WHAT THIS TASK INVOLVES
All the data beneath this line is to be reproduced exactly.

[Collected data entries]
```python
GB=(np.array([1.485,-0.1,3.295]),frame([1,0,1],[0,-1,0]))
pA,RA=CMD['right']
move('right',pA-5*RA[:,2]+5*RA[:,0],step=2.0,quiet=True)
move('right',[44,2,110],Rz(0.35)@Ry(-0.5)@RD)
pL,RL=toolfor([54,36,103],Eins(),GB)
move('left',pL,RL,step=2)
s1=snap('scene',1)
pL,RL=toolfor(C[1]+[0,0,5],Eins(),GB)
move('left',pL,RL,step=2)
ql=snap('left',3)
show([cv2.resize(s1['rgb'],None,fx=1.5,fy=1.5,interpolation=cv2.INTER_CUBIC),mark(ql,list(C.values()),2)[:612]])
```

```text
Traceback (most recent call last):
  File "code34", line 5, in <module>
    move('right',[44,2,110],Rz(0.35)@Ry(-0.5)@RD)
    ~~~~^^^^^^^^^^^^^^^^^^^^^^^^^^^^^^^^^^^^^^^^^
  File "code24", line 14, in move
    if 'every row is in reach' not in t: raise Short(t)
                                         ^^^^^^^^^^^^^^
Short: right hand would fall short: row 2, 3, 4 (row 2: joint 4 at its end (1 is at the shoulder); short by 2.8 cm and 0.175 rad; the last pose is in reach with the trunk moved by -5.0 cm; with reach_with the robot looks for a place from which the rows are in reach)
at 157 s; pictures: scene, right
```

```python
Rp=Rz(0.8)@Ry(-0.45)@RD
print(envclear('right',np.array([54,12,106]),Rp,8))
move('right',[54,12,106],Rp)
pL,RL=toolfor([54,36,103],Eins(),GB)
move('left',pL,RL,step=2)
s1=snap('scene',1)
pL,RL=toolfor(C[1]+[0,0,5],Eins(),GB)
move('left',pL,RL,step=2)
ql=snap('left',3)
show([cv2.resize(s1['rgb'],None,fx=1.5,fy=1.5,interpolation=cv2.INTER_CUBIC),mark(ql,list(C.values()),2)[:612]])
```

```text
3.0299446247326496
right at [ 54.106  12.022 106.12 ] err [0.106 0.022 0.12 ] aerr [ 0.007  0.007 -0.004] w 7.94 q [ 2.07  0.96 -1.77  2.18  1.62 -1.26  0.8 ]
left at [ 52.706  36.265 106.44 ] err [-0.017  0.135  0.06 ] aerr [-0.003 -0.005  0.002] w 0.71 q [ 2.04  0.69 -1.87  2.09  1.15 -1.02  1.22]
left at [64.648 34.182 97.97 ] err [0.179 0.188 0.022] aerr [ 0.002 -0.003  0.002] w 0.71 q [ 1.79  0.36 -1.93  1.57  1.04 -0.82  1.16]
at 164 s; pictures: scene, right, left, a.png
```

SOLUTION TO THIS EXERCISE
```python
GB=(np.array([1.485,-0.1,3.295]),frame([1,0,1],[0,-1,0]))
pA,RA=CMD['right']
move('right',pA-5*RA[:,2]+5*RA[:,0],step=2.0,quiet=True)
move('right',[44,2,110],Rz(0.35)@Ry(-0.5)@RD)
pL,RL=toolfor([54,36,103],Eins(),GB)
move('left',pL,RL,step=2)
s1=snap('scene',1)
pL,RL=toolfor(C[1]+[0,0,5],Eins(),GB)
move('left',pL,RL,step=2)
ql=snap('left',3)
show([cv2.resize(s1['rgb'],None,fx=1.5,fy=1.5,interpolation=cv2.INTER_CUBIC),mark(ql,list(C.values()),2)[:612]])
```

```text
Traceback (most recent call last):
  File "code34", line 5, in <module>
    move('right',[44,2,110],Rz(0.35)@Ry(-0.5)@RD)
    ~~~~^^^^^^^^^^^^^^^^^^^^^^^^^^^^^^^^^^^^^^^^^
  File "code24", line 14, in move
    if 'every row is in reach' not in t: raise Short(t)
                                         ^^^^^^^^^^^^^^
Short: right hand would fall short: row 2, 3, 4 (row 2: joint 4 at its end (1 is at the shoulder); short by 2.8 cm and 0.175 rad; the last pose is in reach with the trunk moved by -5.0 cm; with reach_with the robot looks for a place from which the rows are in reach)
at 157 s; pictures: scene, right
```

```python
Rp=Rz(0.8)@Ry(-0.45)@RD
print(envclear('right',np.array([54,12,106]),Rp,8))
move('right',[54,12,106],Rp)
pL,RL=toolfor([54,36,103],Eins(),GB)
move('left',pL,RL,step=2)
s1=snap('scene',1)
pL,RL=toolfor(C[1]+[0,0,5],Eins(),GB)
move('left',pL,RL,step=2)
ql=snap('left',3)
show([cv2.resize(s1['rgb'],None,fx=1.5,fy=1.5,interpolation=cv2.INTER_CUBIC),mark(ql,list(C.values()),2)[:612]])
```

```text
3.0299446247326496
right at [ 54.106  12.022 106.12 ] err [0.106 0.022 0.12 ] aerr [ 0.007  0.007 -0.004] w 7.94 q [ 2.07  0.96 -1.77  2.18  1.62 -1.26  0.8 ]
left at [ 52.706  36.265 106.44 ] err [-0.017  0.135  0.06 ] aerr [-0.003 -0.005  0.002] w 0.71 q [ 2.04  0.69 -1.87  2.09  1.15 -1.02  1.22]
left at [64.648 34.182 97.97 ] err [0.179 0.188 0.022] aerr [ 0.002 -0.003  0.002] w 0.71 q [ 1.79  0.36 -1.93  1.57  1.04 -0.82  1.16]
at 164 s; pictures: scene, right, left, a.png
```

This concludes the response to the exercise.